At times, FHLBanks have been used as a “lender of next-to-last resort” providing emergency liquidity to distressed banks. Such was the case in 2023 when a few member banks with exposure to the cryptocurrency industry (Silvergate Capital Corporation, Signature Bank and Metropolitan Bank Holding Corporation) received FHLB loans in response to a run on deposit withdrawals. The FHLBank of San Francisco also loaned $30 billion to Silicon Valley Bank (SVB) prior to SVB’s collapse. According to the FHFA, “During the week beginning March 13, 2023, the FHLBanks funded $675.6 billion in advances, the largest one-week advance volume in FHLBank System history.”

These lending practices have drawn criticism for two reasons: advances to distressed banks are unrelated to the core mission activities of the FHLBank System and can obscure or worsen financial instability. Bloomberg Businessweek quoted Michael Bright, chief executive officer of the trade group Structured Finance Association and a former interim head of the Government National Mortgage Association or Ginnie Mae as saying, "It’s a strange irony. You have a lot of banks that access the FHLBs, but aren’t using advances for mortgage liquidity" Aaron Klein, Kathryn Judge, and Alan Cui from The Brookings Institution argue that “Allowing banks and thrifts to go the FHLBanks instead undermines [mechanisms for ensuring accountability at the Federal Reserve] and can allow problems at banks to fester.” Furthermore, FHLBanks demanding larger haircuts on collateral “tend[s] to exacerbate liquidity strains.”

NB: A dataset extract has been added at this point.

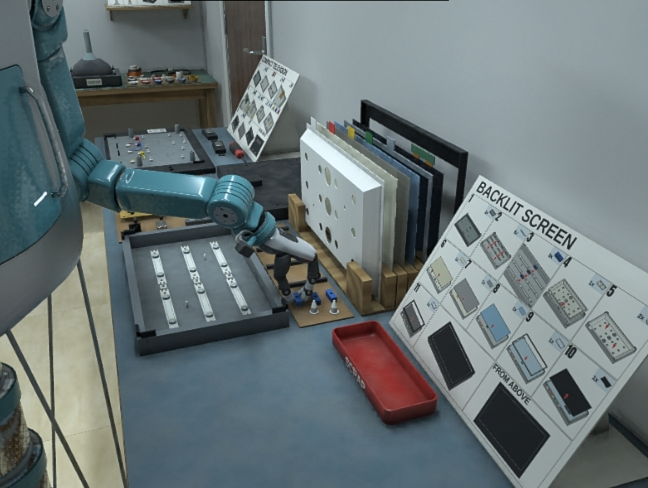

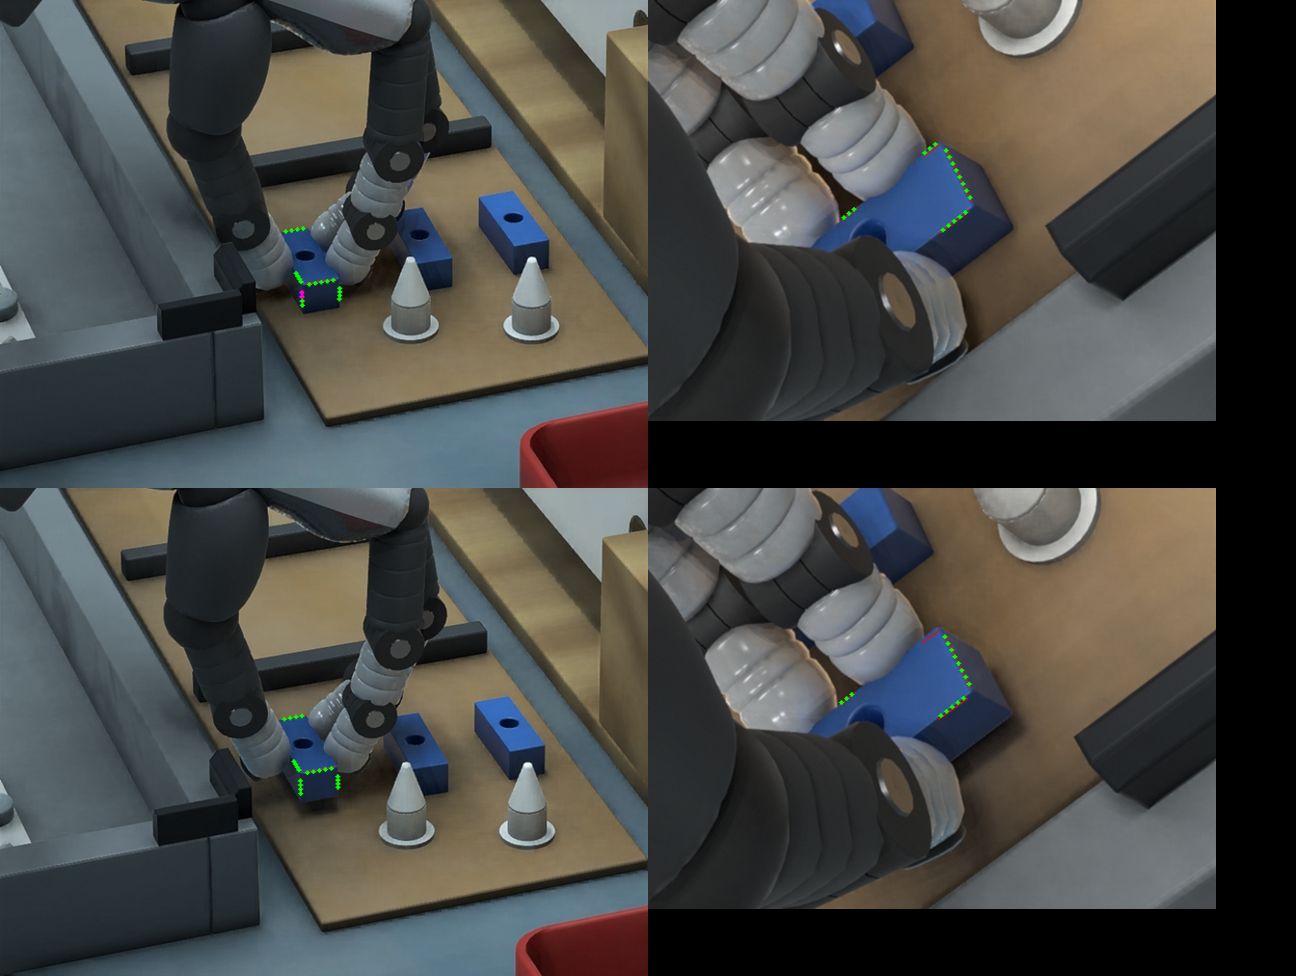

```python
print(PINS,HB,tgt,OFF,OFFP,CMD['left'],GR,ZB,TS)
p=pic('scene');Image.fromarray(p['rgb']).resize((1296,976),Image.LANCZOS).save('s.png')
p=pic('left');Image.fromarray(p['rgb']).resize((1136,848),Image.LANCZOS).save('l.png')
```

Mark T. Williams from Boston University, in the Financial Times, point to the important on-demand liquidity and shock absorber role the FHLBanks perform in times of financial crisis. He contends that the March 2023 bank runs would have been more pronounced had such lending not been available.

As part of a comprehensive review of the FHLBank System, the FHFA noted the necessity of distinguishing the role of FHLBanks and The Federal Reserve in emergency lending situations. FHLBanks face "operational and financing limitations" which make them unfit to serve as the lender of last resort. Moreover, while FHLBanks did not incur losses on their advances, the broader financial system bears the cost “highlighting the need for greater focus by the FHLBanks on evaluating member creditworthiness and better coordination with their members’ primary regulators when a member’s financial condition is deteriorating.”

== Reforms to the FHLBank System ==
In November 2023, the FHFA released a comprehensive review titled: FHLBank System at 100: Focusing on the Future. The report articulates a vision for the future of the FHLBank System highlighting reforms to the FHLBank System’s core mission activities and operations. The proposed reforms include:

- Clarifying the FHLBank System’s core mission activities
- Creating a measure to assess FHLBank mission achievement
- Establishing incentive structures for FHLBank members to support the FHLBank System’s mission
- Ensuring FHLBanks are not the lender of last resort by establishing protocols for members to borrow from the Federal Reserve
- Improving FHLBanks’ ability to meet short-term liquidity needs with their deposit accounts
- Strengthening risk and creditworthiness assessment
- Strengthening capital management
- Prioritizing climate resilience and improving climate risk assessment
- Increasing support for housing and community development related programs
- Increasing advances for housing and community development
- Enhancing support for multi-family housing and affordable housing
- Improving the system’s operational efficiency
- Reorganizing the structure and districts of FHLBanks
- Harmonizing eligibility requirements of members
- Changing the size and composition of the Boards of Directors

As one of the first steps to the reform, the FHFA requested comment on the FHLBank System’s core mission activities in 2024, receiving 234 comments.